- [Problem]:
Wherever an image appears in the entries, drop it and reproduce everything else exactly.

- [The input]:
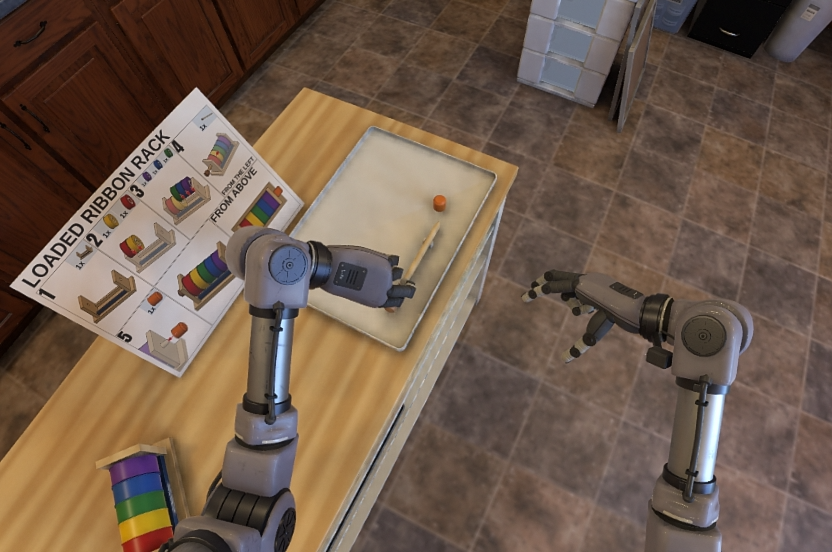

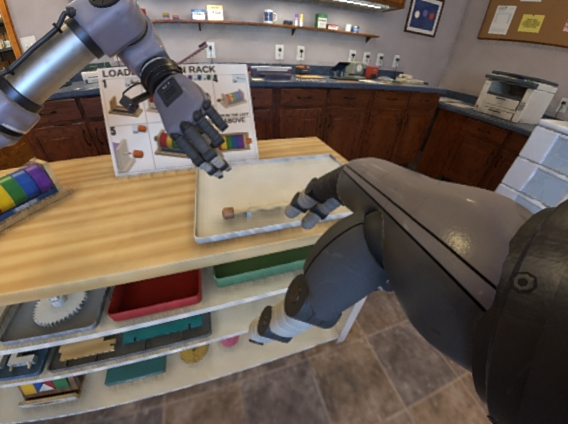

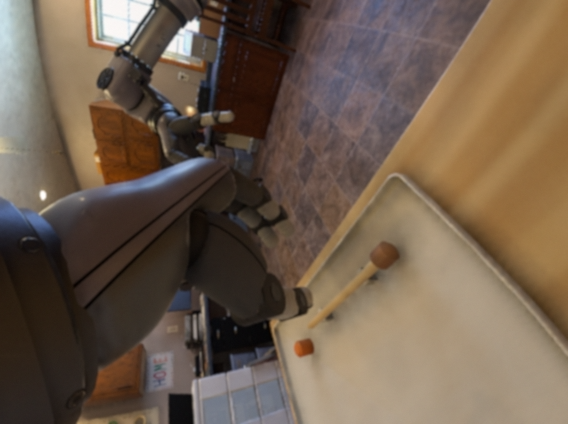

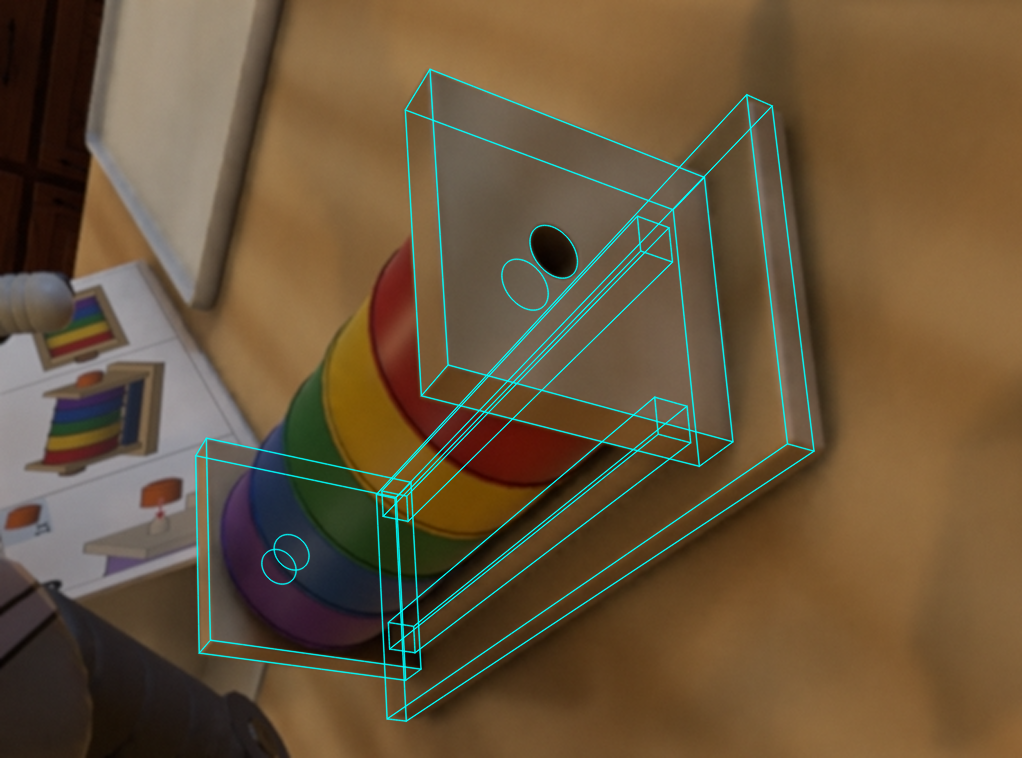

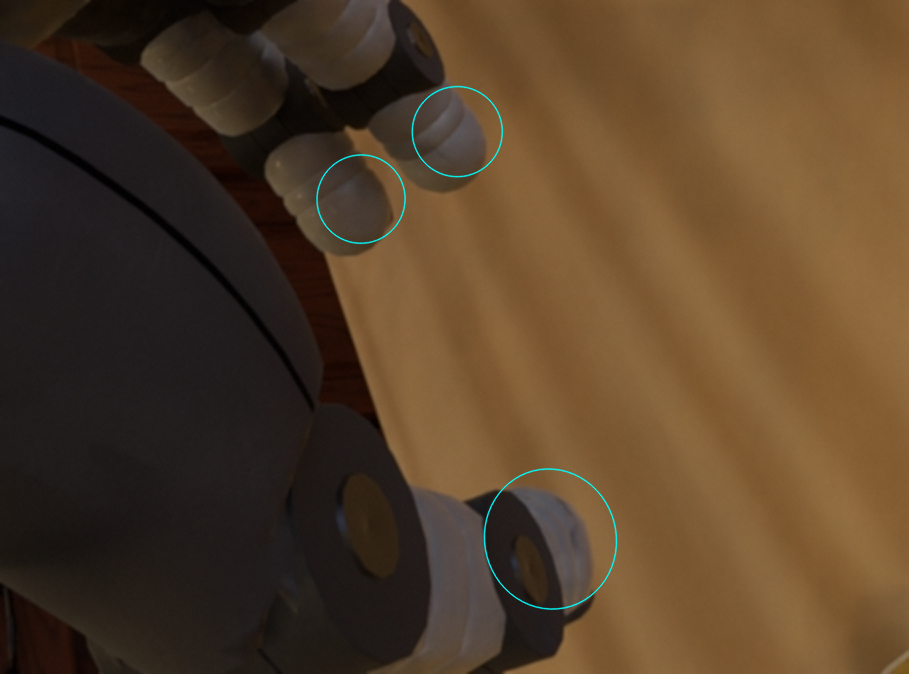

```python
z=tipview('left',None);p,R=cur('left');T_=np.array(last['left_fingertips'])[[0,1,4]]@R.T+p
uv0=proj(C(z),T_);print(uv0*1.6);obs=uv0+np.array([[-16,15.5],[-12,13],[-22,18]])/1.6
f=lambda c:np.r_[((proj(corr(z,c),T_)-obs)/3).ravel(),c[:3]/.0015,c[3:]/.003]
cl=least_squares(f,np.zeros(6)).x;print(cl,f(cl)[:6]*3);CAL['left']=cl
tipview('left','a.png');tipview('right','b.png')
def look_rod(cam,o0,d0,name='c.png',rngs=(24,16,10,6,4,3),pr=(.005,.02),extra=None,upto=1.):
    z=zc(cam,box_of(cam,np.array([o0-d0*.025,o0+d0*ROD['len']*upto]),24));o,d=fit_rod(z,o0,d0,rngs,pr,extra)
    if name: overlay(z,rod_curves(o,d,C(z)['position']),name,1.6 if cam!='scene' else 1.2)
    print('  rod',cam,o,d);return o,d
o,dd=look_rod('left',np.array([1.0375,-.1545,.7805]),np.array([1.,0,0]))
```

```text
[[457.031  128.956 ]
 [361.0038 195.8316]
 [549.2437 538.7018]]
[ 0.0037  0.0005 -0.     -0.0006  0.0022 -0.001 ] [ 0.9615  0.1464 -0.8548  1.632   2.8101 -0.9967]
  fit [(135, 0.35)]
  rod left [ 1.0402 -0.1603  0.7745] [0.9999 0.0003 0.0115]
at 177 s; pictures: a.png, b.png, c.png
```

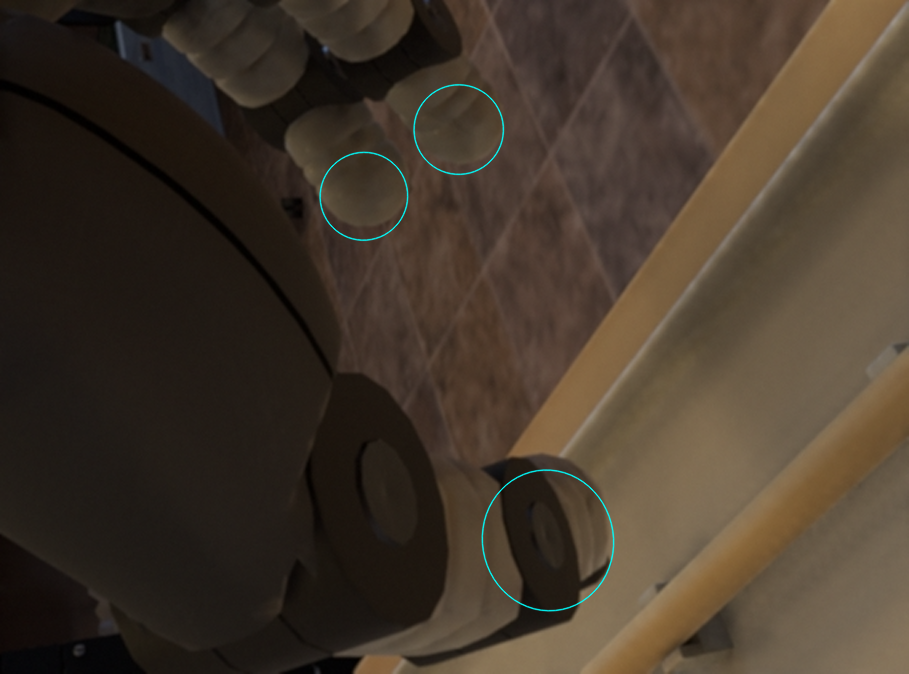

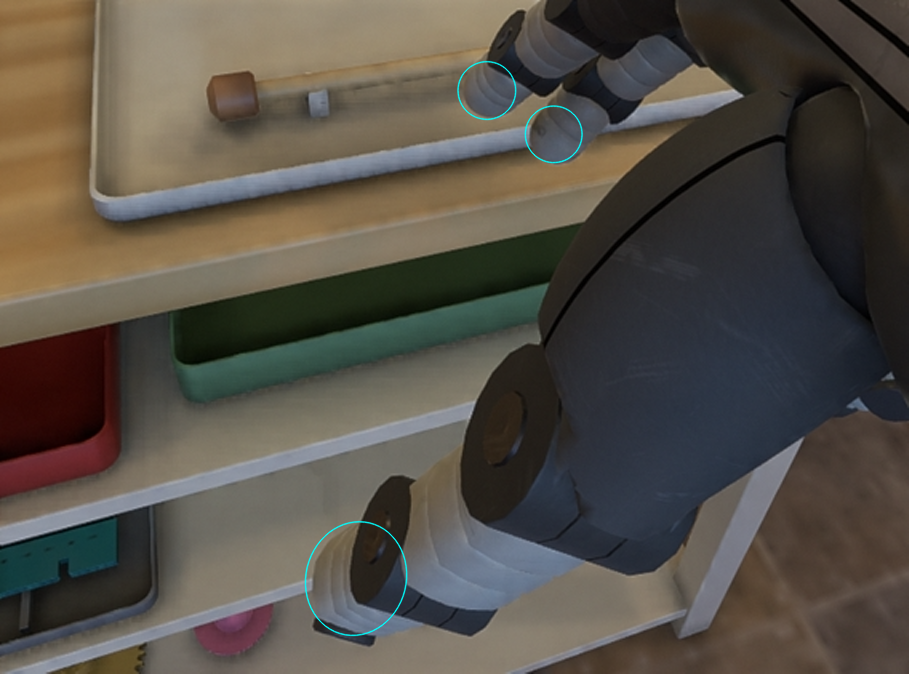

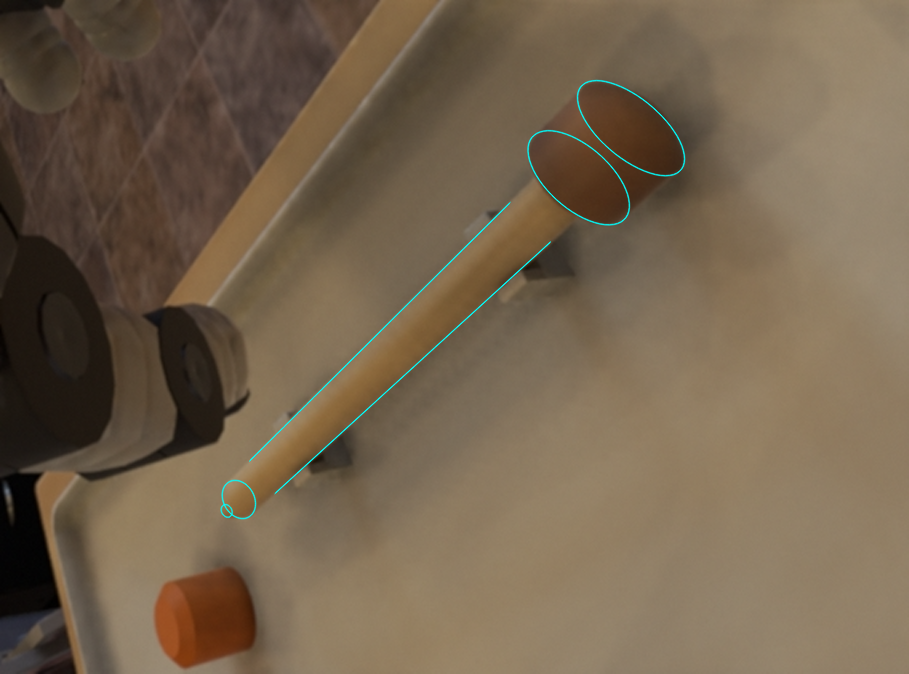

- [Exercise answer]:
```python
z=tipview('left',None);p,R=cur('left');T_=np.array(last['left_fingertips'])[[0,1,4]]@R.T+p
uv0=proj(C(z),T_);print(uv0*1.6);obs=uv0+np.array([[-16,15.5],[-12,13],[-22,18]])/1.6
f=lambda c:np.r_[((proj(corr(z,c),T_)-obs)/3).ravel(),c[:3]/.0015,c[3:]/.003]
cl=least_squares(f,np.zeros(6)).x;print(cl,f(cl)[:6]*3);CAL['left']=cl
tipview('left','a.png');tipview('right','b.png')
def look_rod(cam,o0,d0,name='c.png',rngs=(24,16,10,6,4,3),pr=(.005,.02),extra=None,upto=1.):
    z=zc(cam,box_of(cam,np.array([o0-d0*.025,o0+d0*ROD['len']*upto]),24));o,d=fit_rod(z,o0,d0,rngs,pr,extra)
    if name: overlay(z,rod_curves(o,d,C(z)['position']),name,1.6 if cam!='scene' else 1.2)
    print('  rod',cam,o,d);return o,d
o,dd=look_rod('left',np.array([1.0375,-.1545,.7805]),np.array([1.,0,0]))
```

```text
[[457.031  128.956 ]
 [361.0038 195.8316]
 [549.2437 538.7018]]
[ 0.0037  0.0005 -0.     -0.0006  0.0022 -0.001 ] [ 0.9615  0.1464 -0.8548  1.632   2.8101 -0.9967]
  fit [(135, 0.35)]
  rod left [ 1.0402 -0.1603  0.7745] [0.9999 0.0003 0.0115]
at 177 s; pictures: a.png, b.png, c.png
```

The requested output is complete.